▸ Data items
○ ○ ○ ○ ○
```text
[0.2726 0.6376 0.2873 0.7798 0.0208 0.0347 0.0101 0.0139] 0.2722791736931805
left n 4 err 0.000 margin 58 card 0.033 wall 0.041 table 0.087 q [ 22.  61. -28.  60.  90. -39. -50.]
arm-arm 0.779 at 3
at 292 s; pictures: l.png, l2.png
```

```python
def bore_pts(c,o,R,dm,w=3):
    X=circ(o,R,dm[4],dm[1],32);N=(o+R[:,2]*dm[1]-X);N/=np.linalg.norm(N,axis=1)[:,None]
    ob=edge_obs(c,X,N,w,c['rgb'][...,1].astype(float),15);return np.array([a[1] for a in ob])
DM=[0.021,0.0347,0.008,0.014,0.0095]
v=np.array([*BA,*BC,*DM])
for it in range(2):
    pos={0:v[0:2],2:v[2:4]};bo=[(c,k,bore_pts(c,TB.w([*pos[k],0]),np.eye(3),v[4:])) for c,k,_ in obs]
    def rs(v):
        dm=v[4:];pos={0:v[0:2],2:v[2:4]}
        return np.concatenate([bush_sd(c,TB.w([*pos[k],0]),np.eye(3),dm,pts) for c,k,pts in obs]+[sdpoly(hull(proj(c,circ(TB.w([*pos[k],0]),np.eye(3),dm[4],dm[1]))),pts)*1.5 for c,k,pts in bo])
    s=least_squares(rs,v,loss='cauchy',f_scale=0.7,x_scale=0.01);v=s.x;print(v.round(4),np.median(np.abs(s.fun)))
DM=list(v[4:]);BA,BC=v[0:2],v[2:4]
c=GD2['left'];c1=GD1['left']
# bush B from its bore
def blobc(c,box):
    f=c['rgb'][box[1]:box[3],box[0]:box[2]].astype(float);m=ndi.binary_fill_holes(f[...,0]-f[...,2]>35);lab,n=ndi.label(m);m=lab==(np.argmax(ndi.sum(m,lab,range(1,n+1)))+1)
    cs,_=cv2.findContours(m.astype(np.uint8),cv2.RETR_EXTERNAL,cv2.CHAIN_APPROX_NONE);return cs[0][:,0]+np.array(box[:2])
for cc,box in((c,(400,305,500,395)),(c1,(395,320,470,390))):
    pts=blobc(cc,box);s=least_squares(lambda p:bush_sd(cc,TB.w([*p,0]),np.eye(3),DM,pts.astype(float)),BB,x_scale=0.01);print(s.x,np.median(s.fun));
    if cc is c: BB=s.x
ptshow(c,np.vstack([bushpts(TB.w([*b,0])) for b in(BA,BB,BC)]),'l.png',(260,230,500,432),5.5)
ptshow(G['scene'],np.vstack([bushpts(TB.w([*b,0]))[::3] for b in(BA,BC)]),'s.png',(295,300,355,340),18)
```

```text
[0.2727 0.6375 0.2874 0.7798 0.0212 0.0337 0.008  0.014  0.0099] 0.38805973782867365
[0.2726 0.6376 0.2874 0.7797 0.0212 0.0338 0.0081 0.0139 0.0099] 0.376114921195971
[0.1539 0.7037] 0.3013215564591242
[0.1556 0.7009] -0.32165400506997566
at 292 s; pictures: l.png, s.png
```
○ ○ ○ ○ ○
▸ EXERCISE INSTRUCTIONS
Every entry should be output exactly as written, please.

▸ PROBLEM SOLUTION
```text
[0.2726 0.6376 0.2873 0.7798 0.0208 0.0347 0.0101 0.0139] 0.2722791736931805
left n 4 err 0.000 margin 58 card 0.033 wall 0.041 table 0.087 q [ 22.  61. -28.  60.  90. -39. -50.]
arm-arm 0.779 at 3
at 292 s; pictures: l.png, l2.png
```

```python
def bore_pts(c,o,R,dm,w=3):
    X=circ(o,R,dm[4],dm[1],32);N=(o+R[:,2]*dm[1]-X);N/=np.linalg.norm(N,axis=1)[:,None]
    ob=edge_obs(c,X,N,w,c['rgb'][...,1].astype(float),15);return np.array([a[1] for a in ob])
DM=[0.021,0.0347,0.008,0.014,0.0095]
v=np.array([*BA,*BC,*DM])
for it in range(2):
    pos={0:v[0:2],2:v[2:4]};bo=[(c,k,bore_pts(c,TB.w([*pos[k],0]),np.eye(3),v[4:])) for c,k,_ in obs]
    def rs(v):
        dm=v[4:];pos={0:v[0:2],2:v[2:4]}
        return np.concatenate([bush_sd(c,TB.w([*pos[k],0]),np.eye(3),dm,pts) for c,k,pts in obs]+[sdpoly(hull(proj(c,circ(TB.w([*pos[k],0]),np.eye(3),dm[4],dm[1]))),pts)*1.5 for c,k,pts in bo])
    s=least_squares(rs,v,loss='cauchy',f_scale=0.7,x_scale=0.01);v=s.x;print(v.round(4),np.median(np.abs(s.fun)))
DM=list(v[4:]);BA,BC=v[0:2],v[2:4]
c=GD2['left'];c1=GD1['left']
# bush B from its bore
def blobc(c,box):
    f=c['rgb'][box[1]:box[3],box[0]:box[2]].astype(float);m=ndi.binary_fill_holes(f[...,0]-f[...,2]>35);lab,n=ndi.label(m);m=lab==(np.argmax(ndi.sum(m,lab,range(1,n+1)))+1)
    cs,_=cv2.findContours(m.astype(np.uint8),cv2.RETR_EXTERNAL,cv2.CHAIN_APPROX_NONE);return cs[0][:,0]+np.array(box[:2])
for cc,box in((c,(400,305,500,395)),(c1,(395,320,470,390))):
    pts=blobc(cc,box);s=least_squares(lambda p:bush_sd(cc,TB.w([*p,0]),np.eye(3),DM,pts.astype(float)),BB,x_scale=0.01);print(s.x,np.median(s.fun));
    if cc is c: BB=s.x
ptshow(c,np.vstack([bushpts(TB.w([*b,0])) for b in(BA,BB,BC)]),'l.png',(260,230,500,432),5.5)
ptshow(G['scene'],np.vstack([bushpts(TB.w([*b,0]))[::3] for b in(BA,BC)]),'s.png',(295,300,355,340),18)
```

```text
[0.2727 0.6375 0.2874 0.7798 0.0212 0.0337 0.008  0.014  0.0099] 0.38805973782867365
[0.2726 0.6376 0.2874 0.7797 0.0212 0.0338 0.0081 0.0139 0.0099] 0.376114921195971
[0.1539 0.7037] 0.3013215564591242
[0.1556 0.7009] -0.32165400506997566
at 292 s; pictures: l.png, s.png
```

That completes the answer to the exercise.